ST MARY'S EPISCOPAL CATHEDRAL

WHERE IS IT? On Great Western Road in Glasgow's West End, between Kelvinbridge and St. George's Cross Underground station

Found on Great Western Road, just along from the impressive Lansdowne Church, the cathedral was originally opened in 1871 as St. Mary’s Episcopal Church. However, it was not completed until two decades later when the spire was finally erected in 1893.

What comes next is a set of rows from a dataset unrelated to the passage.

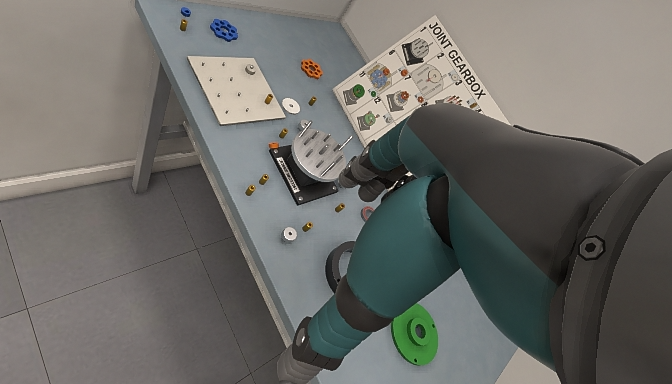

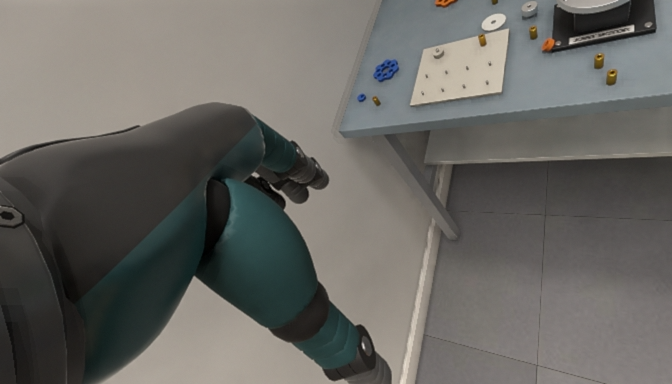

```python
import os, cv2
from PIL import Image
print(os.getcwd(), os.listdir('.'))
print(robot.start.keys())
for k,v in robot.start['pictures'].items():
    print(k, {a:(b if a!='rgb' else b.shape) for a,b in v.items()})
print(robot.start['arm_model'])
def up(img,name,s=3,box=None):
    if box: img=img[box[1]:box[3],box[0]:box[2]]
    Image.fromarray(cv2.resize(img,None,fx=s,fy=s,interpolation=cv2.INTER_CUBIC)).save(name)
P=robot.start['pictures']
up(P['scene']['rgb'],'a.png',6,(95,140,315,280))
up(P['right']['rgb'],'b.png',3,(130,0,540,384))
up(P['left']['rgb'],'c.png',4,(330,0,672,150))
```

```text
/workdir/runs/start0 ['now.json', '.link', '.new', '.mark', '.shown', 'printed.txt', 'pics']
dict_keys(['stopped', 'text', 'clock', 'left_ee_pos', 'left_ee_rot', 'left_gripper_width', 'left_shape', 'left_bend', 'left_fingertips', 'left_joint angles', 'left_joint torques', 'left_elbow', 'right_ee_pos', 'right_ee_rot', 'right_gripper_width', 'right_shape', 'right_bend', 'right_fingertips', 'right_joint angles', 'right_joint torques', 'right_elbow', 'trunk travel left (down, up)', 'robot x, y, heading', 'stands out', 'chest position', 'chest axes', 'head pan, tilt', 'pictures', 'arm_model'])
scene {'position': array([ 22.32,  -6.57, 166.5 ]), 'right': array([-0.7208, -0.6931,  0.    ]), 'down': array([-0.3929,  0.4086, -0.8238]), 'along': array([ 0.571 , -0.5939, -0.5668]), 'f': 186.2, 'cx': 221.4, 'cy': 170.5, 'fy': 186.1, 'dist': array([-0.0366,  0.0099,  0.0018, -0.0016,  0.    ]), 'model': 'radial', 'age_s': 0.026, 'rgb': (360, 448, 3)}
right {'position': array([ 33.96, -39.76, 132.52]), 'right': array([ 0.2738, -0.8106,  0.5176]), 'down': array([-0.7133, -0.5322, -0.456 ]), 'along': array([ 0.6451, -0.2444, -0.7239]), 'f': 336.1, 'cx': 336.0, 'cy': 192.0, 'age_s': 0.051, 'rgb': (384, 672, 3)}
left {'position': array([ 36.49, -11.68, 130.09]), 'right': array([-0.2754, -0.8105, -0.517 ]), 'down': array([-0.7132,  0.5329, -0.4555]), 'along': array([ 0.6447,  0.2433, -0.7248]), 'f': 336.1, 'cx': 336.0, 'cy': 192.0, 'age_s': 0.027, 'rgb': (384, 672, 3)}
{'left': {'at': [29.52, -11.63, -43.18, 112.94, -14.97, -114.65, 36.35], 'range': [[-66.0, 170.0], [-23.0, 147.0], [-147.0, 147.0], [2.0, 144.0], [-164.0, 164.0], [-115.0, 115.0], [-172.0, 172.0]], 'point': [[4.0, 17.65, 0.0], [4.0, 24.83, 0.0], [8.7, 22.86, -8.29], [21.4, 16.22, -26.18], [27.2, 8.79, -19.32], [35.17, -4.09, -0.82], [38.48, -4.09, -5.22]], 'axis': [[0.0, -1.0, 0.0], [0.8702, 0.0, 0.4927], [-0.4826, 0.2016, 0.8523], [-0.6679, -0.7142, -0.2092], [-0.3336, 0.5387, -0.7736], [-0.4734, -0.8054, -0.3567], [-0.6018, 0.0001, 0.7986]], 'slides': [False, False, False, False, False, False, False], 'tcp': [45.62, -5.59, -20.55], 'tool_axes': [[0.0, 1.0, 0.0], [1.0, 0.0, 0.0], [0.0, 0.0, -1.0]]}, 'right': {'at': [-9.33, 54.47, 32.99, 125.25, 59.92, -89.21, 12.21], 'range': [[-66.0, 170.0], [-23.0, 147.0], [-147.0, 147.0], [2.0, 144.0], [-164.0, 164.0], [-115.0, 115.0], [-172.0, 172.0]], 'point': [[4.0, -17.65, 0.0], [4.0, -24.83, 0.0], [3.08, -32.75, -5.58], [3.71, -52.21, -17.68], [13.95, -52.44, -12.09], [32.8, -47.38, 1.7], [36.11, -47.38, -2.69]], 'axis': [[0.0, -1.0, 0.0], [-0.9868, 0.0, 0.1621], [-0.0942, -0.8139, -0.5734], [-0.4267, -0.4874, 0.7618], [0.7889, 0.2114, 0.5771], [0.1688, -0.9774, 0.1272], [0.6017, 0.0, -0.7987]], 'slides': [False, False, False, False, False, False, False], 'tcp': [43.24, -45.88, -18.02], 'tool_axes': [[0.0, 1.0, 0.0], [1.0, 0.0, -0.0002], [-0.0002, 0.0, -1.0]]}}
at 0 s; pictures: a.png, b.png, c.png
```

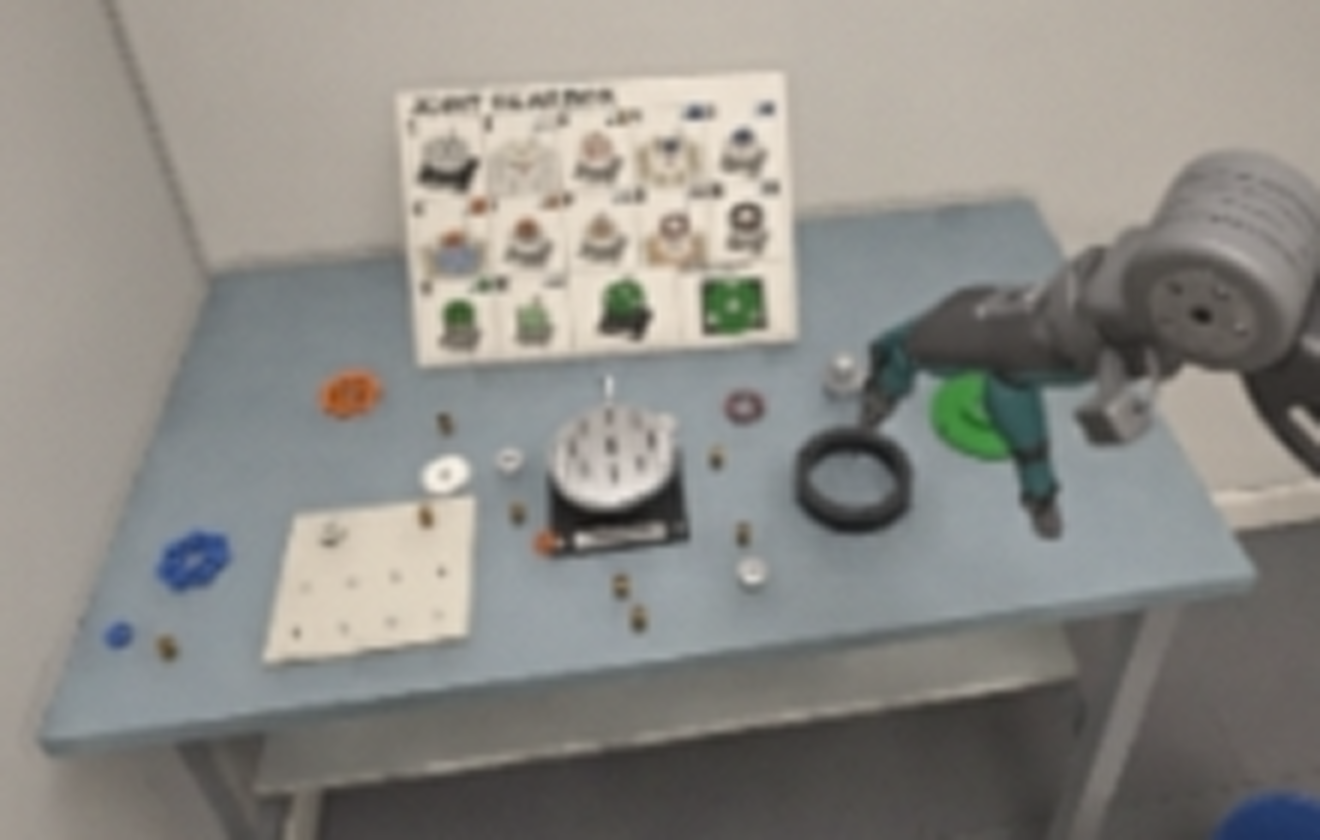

St Mary's was designed by famous English architect Sir George Gilbert Scott, who also designed St. Mary’s Cathedral in Edinburgh, as well as the main building of Glasgow University. It was while he was working on the latter that the church approached him to design their new building; the previous church, located on the corner of Renfield Street and St. Mary’s Lane, which had housed their congregation since 1825, was deemed too small for their growing membership. Although Scott lived to see the building finished, he passed away in 1878, and so the spire added to the original tower was designed by his son, John Oldrid Scott. During the decades leading up to the 20th Century, five new mission churches were established from St. Mary’s. The Scottish Episcopal Church Diosese of Glasgow and Galloway chose to reward the church’s growing influence by granting it Cathedral status in 1908. During the 1980s and 1990s, the Cathedral was in need of urgent repair work, including repairs to the spire and tower, as well completely reslating the roof.